How capture affects polymer translocation in a solitary nanopore.

DNA capture with high fidelity is an essential part of nanopore translocation. We report several important aspects of the capture process and subsequent translocation of a model DNA polymer through a solid-state nanopore in the presence of an extended electric field using the Brownian dynamics simulation that enables us to record statistics of the conformations at every stage of the translocation process. By releasing the equilibrated DNAs from different equipotentials, we observe that the capture time distribution depends on the initial starting point and follows a Poisson process. The field gradient elongates the DNA on its way toward the nanopore and favors a successful translocation even after multiple failed threading attempts. Even in the limit of an extremely narrow pore, a fully flexible chain has a finite probability of hairpin-loop capture, while this probability decreases for a stiffer chain and promotes single file translocation.
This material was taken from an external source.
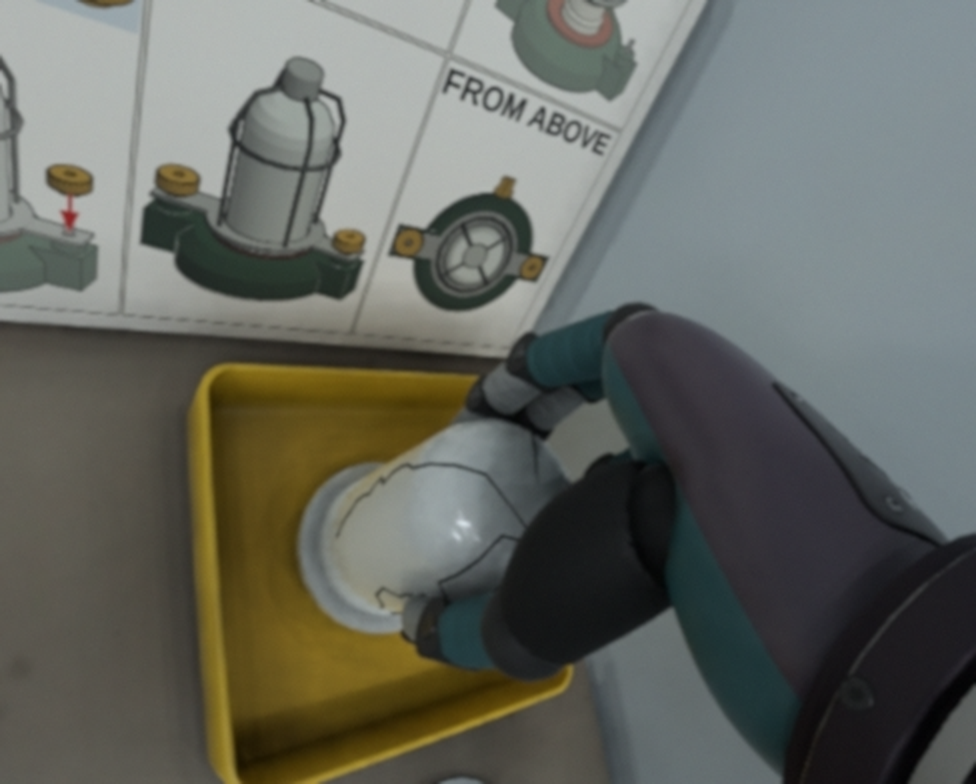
Our in silico studies identify and differentiate characteristic distributions of the mean first passage time due to single file translocation from those due to translocation of different types of folds and provide direct evidence of the interpretation of the experimentally observed folds [M. Gershow and J. A. Golovchenko, Nat. Nanotechnol. 2, 775 (2007) and Mihovilovic et al., Phys. Rev. Lett. 110, 028102 (2013)] in a solitary nanopore. Finally, we show a new finding-that a charged tag attached at the 5' end of the DNA enhances both the multi-scan rate and the uni-directional translocation (5' → 3') probability that would benefit the genomic barcoding and sequencing experiments.